Saying that he is infallible simply means that he teaches a truth that cannot be denied, meaning it is not falsifiable. And saying ex cathedra simply means referring to the fact that the Pope teaches as the Successor of Peter. Pope Francis, every time he speaks as the Master of the faith in his ordinary magisterium, which can be at the second or third degree of authority, always teaches the truth, which is to say he is infallible. In the directives of the DDF, there is nothing that contradicts the doctrine of faith.
In the “Fiducia Supplicans,” there is a doctrinal aspect that cannot be contradicted and a pastoral aspect that can be discussed.
The doctrinal aspect is the dignity of the sinner, who can convert, and it refers to the Sixth Commandment, which are matters of faith. Instead, the pastoral aspect refers to the suitability of applying the blessing, depending on the times and places.
The pope is intentionally creating confusion around the issue of human sexuality and has basically endorsed blessing same sex couples. That’s deep sin as far as I am concerned. Criticism of the pope is more than justified when he teaches error. Stop defending the indefensible.
We read: “The doctrinal aspect is the dignity of the sinner, who can convert, and it refers to the Sixth Commandment, which are matters of faith. Instead, the pastoral aspect refers to the suitability of applying the blessing, depending on the times and places.”
This comment refers to “the sinner” as a singular, and yet the ignored issue at hand is the blessing of a “couple” as such, in any of its “irregular” forms. So, not only “times and places,” but the inventive nature of the “blessing.”
And, as for what is being blessed, today’s deception in Fiducia Supplicans was well enough anticipated and prohibited by, what, a previous pope! The moral law, itself, now is explicitly part of the Magisterium, not to be rendered ambiguous and manipulated by supposedly sideline “opinions” of subsequent popes:
“This is the first time, in fact, that the MAGISTERIUM of the Church [caps added] has set forth in detail the fundamental elements of this [‘moral’] teaching, and presented the principles for the pastoral discernment necessary in practical and cultural situations which are complex and even crucial” (St. John Paul II, Veritatis Splendor, 1993, n. 115). And, “The Church is no way [!] the author or the arbiter [read opinionator] of this [‘moral’] norm” (n. 95).
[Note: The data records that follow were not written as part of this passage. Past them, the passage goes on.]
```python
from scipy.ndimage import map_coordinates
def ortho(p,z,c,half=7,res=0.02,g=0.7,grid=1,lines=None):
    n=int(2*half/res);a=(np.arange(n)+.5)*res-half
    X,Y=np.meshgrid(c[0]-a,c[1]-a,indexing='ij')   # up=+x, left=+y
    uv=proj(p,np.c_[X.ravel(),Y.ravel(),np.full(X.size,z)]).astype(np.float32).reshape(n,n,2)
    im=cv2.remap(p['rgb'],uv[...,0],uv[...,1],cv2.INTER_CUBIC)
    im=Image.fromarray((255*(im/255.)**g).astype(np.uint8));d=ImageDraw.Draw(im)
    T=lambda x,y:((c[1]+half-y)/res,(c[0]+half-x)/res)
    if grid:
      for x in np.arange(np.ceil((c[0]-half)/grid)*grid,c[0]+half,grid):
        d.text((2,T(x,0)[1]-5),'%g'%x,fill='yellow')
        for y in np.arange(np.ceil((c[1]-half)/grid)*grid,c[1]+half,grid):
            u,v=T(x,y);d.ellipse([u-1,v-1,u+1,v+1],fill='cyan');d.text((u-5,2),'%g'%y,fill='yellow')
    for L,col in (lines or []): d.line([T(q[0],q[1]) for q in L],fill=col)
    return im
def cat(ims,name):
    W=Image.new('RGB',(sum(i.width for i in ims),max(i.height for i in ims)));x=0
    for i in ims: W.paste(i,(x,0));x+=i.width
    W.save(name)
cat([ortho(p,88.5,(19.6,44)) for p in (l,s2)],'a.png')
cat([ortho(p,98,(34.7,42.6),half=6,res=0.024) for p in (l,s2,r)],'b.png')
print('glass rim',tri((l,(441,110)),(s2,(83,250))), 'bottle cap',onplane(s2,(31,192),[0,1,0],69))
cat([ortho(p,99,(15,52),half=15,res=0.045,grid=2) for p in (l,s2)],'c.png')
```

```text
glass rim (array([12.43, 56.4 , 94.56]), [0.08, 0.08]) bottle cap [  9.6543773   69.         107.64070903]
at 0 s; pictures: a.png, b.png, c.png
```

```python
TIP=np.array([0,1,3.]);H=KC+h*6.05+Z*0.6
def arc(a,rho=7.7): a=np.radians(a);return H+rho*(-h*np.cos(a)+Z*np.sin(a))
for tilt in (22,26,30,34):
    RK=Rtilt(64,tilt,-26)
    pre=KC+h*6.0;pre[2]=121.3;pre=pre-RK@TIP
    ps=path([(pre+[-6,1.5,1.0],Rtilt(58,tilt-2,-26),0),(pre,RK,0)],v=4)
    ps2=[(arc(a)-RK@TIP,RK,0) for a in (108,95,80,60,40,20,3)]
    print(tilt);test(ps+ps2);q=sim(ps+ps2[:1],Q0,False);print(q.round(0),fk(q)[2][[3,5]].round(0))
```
As for the “pastoral aspect [of Fiducia Supplicans, FS] that can be discussed,” where exactly does FS admit any discussion of the following which, again, is now an integral part of the Magisterium???
“A separation, or even an opposition [!], is thus established in some cases between the teaching of the precept, which is valid and general, and the norm of the individual conscience, which would in fact make the final decision [no longer a ‘moral judgment’!] about what is good and what is evil. On this basis, an attempt is made to legitimize so-called ‘pastoral’ solutions [!] contrary to the teaching of the Magisterium [!], and to justify a ‘creative’ hermeneutic according to which the moral conscience is in no way obliged, in every case, by a particular negative precept [thou shalt not!]” (Veritatis Splendor, n. 56).
FS layers the onion of theological invention in order to replace in practice the Magisterium, but the smell is undeniable.